What is the time difference?

It is 4.5 or 5.5 hours ahead of the UK, depending on GMT or BST.

What is the average flight time from the UK?

Eight hours live.

How should I get around?

The city’s metro system is good and surprisingly cheap, but for a more panoramic view of the city, use Uber to flag you down in tuk tuks and zip off into the fresh air.

What is the best view?

Head to the top of the minaret of India’s largest mosque, the Jama Masjid in Old Delhi.
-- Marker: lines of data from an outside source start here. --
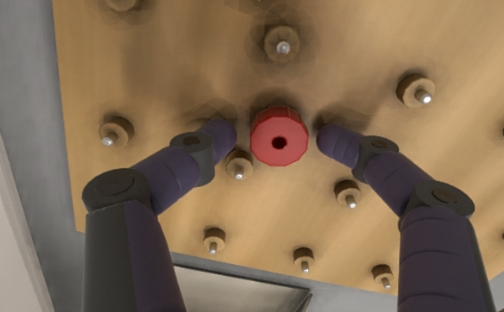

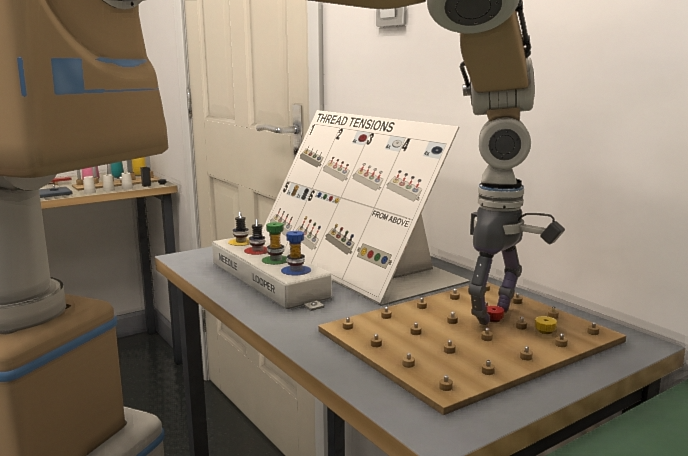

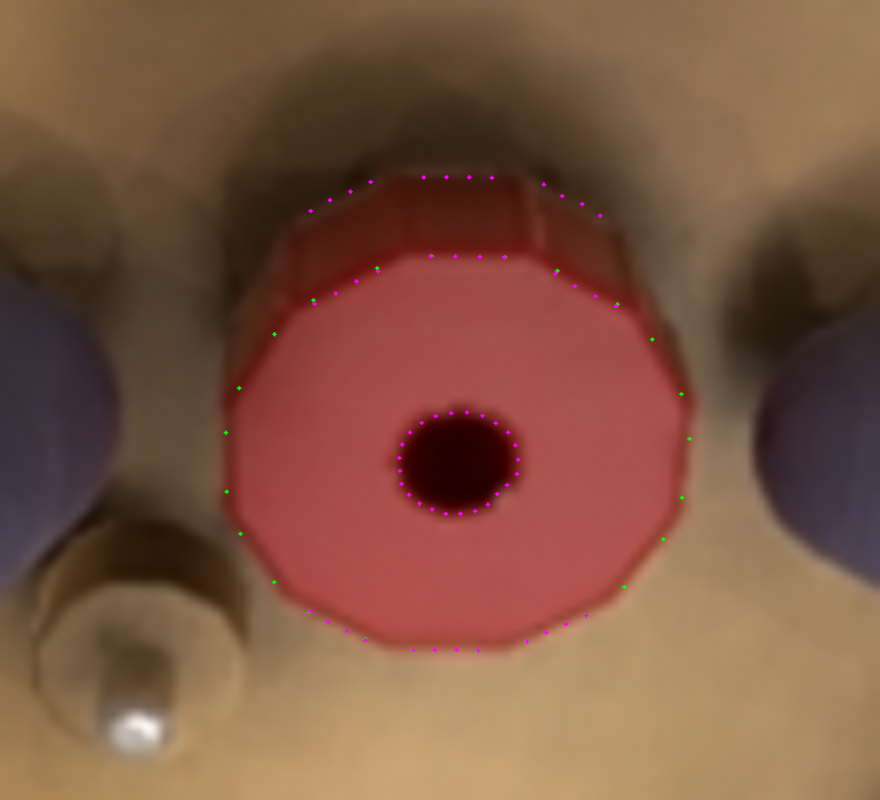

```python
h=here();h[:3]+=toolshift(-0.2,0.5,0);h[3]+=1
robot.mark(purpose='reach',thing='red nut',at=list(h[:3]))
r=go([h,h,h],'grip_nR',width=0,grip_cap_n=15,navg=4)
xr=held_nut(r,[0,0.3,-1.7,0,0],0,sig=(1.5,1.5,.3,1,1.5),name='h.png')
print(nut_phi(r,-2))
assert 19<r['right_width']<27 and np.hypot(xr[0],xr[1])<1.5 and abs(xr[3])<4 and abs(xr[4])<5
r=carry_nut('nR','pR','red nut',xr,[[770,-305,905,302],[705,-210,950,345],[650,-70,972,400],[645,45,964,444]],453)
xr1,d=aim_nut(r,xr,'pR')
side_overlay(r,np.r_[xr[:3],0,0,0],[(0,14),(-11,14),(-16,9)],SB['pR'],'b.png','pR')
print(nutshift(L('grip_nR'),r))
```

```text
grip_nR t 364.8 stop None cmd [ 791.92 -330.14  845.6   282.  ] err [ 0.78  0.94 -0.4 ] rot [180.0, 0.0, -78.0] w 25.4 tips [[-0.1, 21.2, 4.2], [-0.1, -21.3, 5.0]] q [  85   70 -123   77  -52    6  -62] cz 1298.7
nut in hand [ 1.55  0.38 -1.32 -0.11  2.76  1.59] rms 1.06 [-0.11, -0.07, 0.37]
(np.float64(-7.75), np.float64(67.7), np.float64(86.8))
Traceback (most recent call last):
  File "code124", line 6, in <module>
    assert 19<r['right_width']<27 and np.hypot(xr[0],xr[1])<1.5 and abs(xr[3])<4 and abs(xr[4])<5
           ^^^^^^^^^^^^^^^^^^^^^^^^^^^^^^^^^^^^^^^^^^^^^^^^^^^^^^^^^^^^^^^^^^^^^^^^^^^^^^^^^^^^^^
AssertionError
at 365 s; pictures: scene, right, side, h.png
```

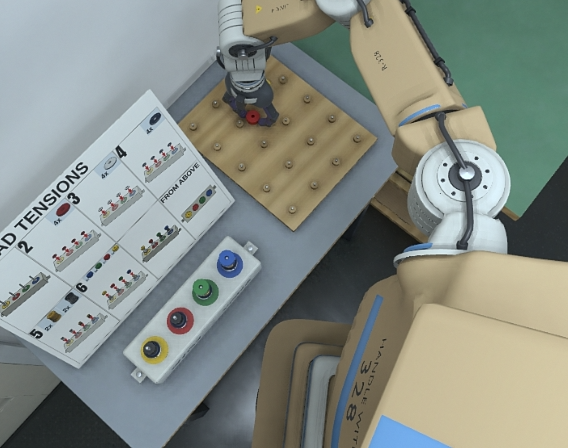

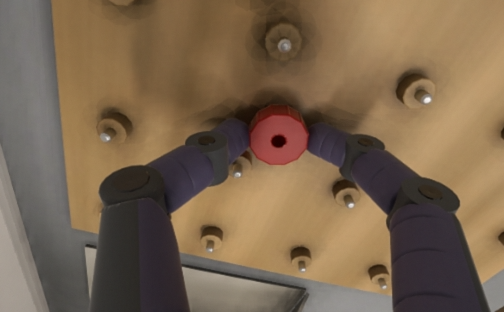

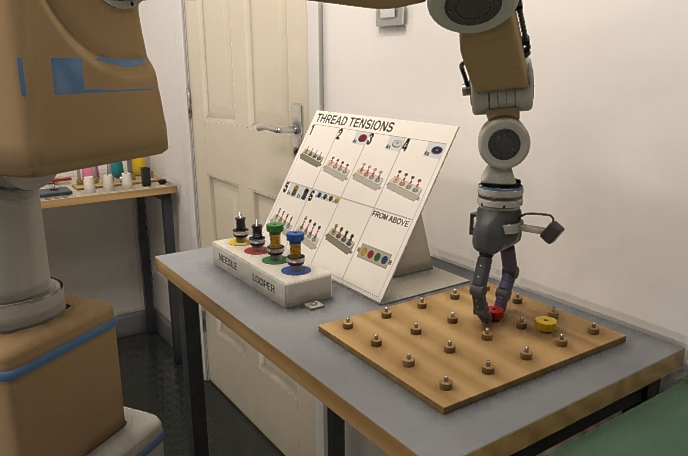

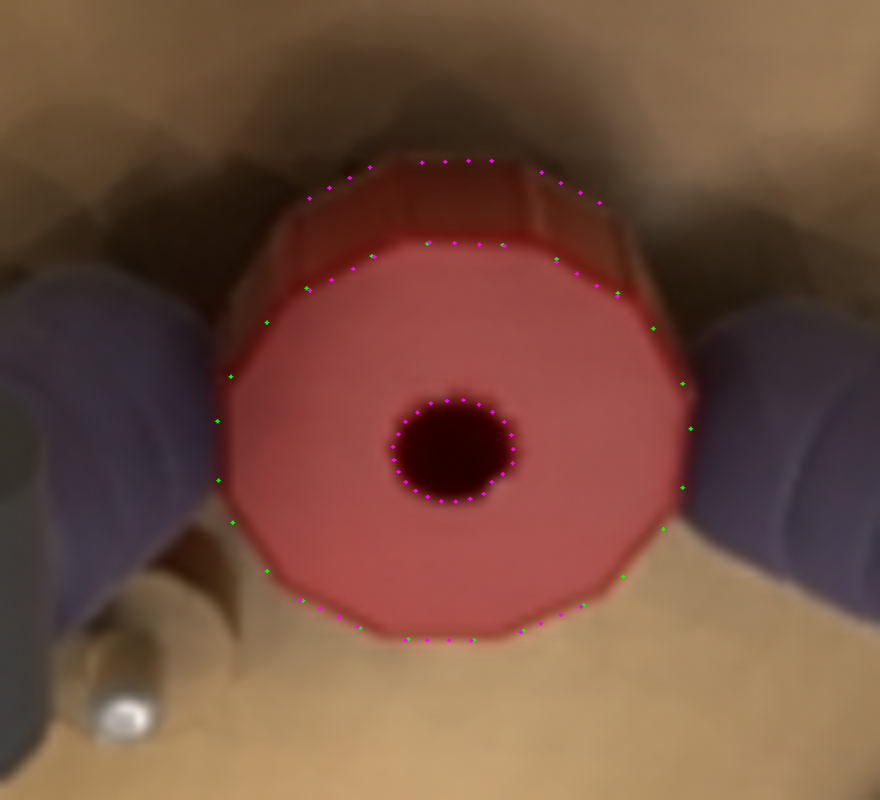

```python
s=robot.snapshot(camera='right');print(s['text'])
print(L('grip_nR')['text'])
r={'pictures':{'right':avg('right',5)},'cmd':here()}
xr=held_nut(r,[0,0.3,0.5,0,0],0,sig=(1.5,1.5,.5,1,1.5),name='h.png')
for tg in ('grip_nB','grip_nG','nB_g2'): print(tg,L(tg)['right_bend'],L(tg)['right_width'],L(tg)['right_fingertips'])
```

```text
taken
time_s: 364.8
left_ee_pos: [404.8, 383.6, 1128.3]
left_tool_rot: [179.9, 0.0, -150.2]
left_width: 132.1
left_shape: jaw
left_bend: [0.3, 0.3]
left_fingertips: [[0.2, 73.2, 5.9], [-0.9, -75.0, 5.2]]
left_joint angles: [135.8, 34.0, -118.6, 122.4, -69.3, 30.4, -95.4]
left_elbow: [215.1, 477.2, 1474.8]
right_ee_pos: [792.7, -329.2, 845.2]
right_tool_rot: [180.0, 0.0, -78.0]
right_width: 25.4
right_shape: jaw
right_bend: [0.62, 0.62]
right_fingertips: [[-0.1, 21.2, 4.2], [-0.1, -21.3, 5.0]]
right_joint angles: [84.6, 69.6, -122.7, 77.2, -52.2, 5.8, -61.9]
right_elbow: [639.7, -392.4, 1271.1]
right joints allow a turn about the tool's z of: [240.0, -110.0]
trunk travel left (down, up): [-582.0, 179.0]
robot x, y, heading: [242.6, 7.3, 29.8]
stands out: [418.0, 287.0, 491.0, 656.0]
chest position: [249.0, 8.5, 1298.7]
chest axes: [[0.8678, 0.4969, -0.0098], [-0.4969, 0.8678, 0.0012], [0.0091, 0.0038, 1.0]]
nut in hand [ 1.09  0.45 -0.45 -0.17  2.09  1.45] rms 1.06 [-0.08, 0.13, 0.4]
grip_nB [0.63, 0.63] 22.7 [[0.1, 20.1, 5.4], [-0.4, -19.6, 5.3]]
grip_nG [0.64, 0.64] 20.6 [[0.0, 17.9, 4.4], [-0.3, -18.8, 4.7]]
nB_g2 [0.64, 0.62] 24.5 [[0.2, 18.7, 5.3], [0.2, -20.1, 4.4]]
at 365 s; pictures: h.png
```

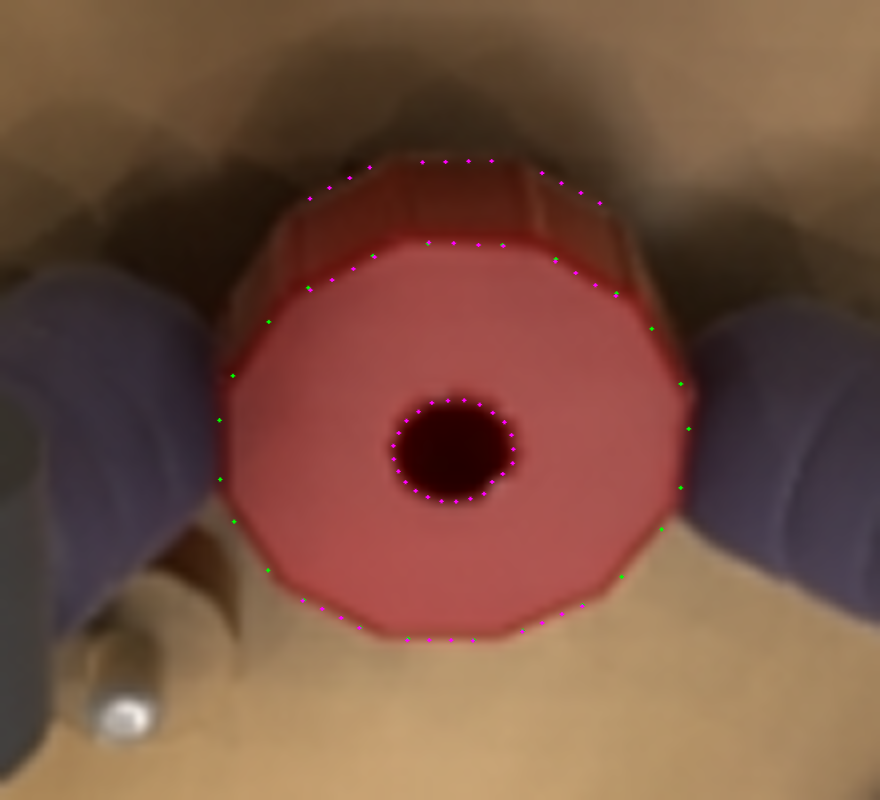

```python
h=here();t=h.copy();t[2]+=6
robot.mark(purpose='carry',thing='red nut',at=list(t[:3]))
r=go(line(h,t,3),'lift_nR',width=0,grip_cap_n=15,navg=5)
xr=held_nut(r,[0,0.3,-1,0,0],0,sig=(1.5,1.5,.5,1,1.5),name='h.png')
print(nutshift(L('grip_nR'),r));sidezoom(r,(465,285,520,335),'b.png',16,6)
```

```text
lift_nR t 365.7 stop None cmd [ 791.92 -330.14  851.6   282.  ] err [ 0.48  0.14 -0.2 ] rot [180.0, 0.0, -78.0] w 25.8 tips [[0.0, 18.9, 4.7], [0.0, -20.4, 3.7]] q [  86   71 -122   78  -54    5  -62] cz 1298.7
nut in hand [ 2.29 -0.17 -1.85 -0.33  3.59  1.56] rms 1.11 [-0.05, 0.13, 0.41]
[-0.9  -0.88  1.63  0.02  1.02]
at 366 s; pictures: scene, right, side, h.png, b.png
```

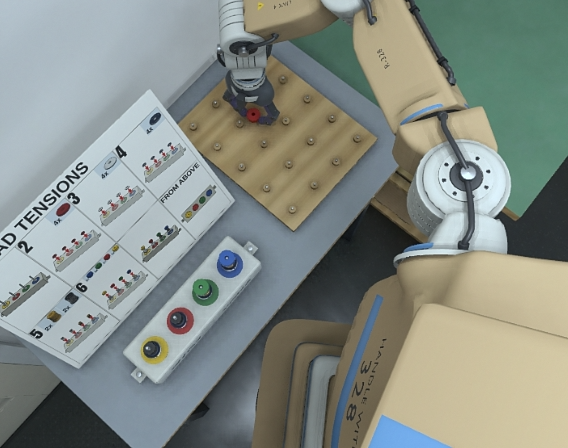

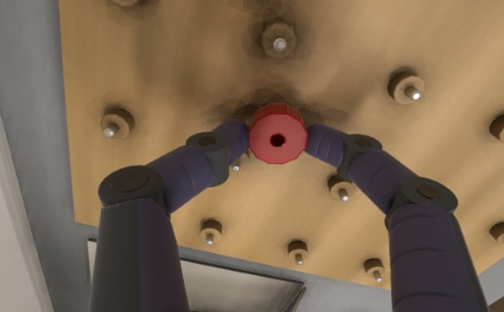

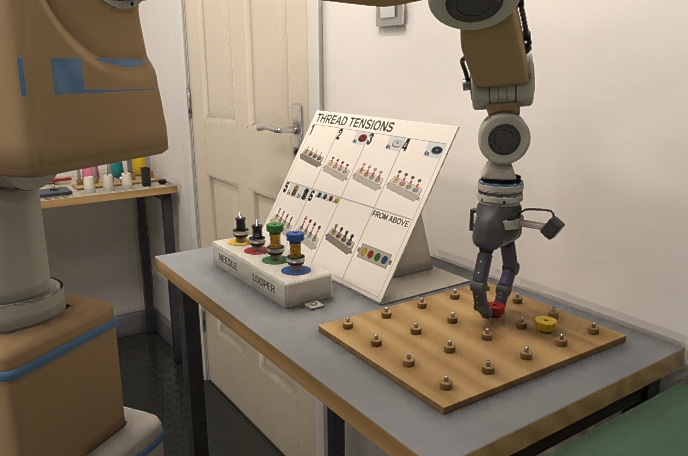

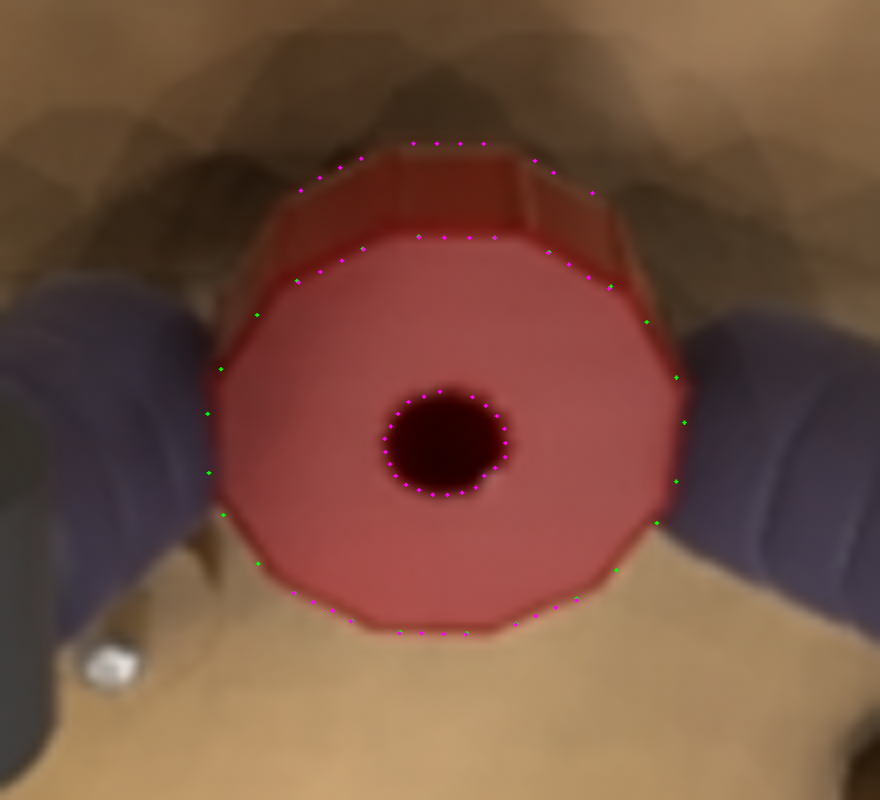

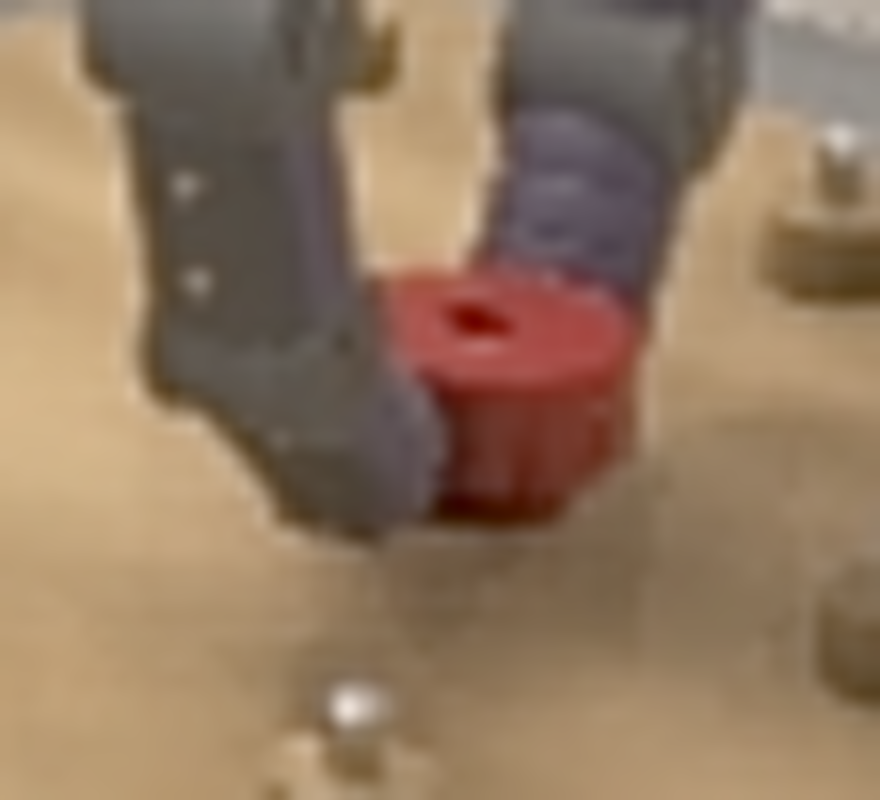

Entry is free but it’s £2 to take pictures – well worth it as the views from Chandi Chowk below are awe-inspiring.

Insider tip?

Dress appropriately for sightseeing (no shorts, vests, or sleeveless t-shirts) and wear shoes that are easy to slip on and off, so your attire doesn’t prevent you from entering temples and other religious buildings.

Getting There

Try to fly less?

In times without conflict and without Covid, it was possible to take the train from the UK to South Asia – but this involves going via Russia (which the Foreign Office advises against all travel) for the Trans-Siberian railway to China (not currently open to the British). To enter France by train, you can travel by freighter from Le Havre in France to Singapore and then take the train to Bangkok (via Kuala Lumpur and Penang in Malaysia), but getting between Bangkok and Delhi requires more than two days drive.

Good with flying?

Virgin Atlantic, British Airways and Air India all fly direct from the UK to Delhi.